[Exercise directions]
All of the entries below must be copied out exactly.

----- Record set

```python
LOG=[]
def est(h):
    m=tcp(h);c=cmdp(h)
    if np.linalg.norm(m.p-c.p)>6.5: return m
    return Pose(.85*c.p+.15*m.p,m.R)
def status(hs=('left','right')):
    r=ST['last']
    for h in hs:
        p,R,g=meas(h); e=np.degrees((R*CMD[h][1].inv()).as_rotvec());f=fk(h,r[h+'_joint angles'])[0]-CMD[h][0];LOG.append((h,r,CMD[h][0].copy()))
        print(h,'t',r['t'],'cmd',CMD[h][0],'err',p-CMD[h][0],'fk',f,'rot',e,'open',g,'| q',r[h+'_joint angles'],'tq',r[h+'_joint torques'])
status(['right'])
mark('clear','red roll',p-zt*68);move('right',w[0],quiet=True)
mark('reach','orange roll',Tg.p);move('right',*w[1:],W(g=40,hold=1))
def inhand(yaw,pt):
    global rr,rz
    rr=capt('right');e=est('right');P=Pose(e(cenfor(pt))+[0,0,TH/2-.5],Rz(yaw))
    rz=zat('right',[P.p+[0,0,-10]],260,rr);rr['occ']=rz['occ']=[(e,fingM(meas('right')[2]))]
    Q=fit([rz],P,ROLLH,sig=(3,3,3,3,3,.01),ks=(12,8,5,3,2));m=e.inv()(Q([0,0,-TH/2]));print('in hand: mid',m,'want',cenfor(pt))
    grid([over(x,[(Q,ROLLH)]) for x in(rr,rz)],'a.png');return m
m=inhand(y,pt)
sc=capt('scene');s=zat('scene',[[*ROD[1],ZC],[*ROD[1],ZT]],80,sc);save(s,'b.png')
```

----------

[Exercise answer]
```python
LOG=[]
def est(h):
    m=tcp(h);c=cmdp(h)
    if np.linalg.norm(m.p-c.p)>6.5: return m
    return Pose(.85*c.p+.15*m.p,m.R)
def status(hs=('left','right')):
    r=ST['last']
    for h in hs:
        p,R,g=meas(h); e=np.degrees((R*CMD[h][1].inv()).as_rotvec());f=fk(h,r[h+'_joint angles'])[0]-CMD[h][0];LOG.append((h,r,CMD[h][0].copy()))
        print(h,'t',r['t'],'cmd',CMD[h][0],'err',p-CMD[h][0],'fk',f,'rot',e,'open',g,'| q',r[h+'_joint angles'],'tq',r[h+'_joint torques'])
status(['right'])
mark('clear','red roll',p-zt*68);move('right',w[0],quiet=True)
mark('reach','orange roll',Tg.p);move('right',*w[1:],W(g=40,hold=1))
def inhand(yaw,pt):
    global rr,rz
    rr=capt('right');e=est('right');P=Pose(e(cenfor(pt))+[0,0,TH/2-.5],Rz(yaw))
    rz=zat('right',[P.p+[0,0,-10]],260,rr);rr['occ']=rz['occ']=[(e,fingM(meas('right')[2]))]
    Q=fit([rz],P,ROLLH,sig=(3,3,3,3,3,.01),ks=(12,8,5,3,2));m=e.inv()(Q([0,0,-TH/2]));print('in hand: mid',m,'want',cenfor(pt))
    grid([over(x,[(Q,ROLLH)]) for x in(rr,rz)],'a.png');return m
m=inhand(y,pt)
sc=capt('scene');s=zat('scene',[[*ROD[1],ZC],[*ROD[1],ZT]],80,sc);save(s,'b.png')
```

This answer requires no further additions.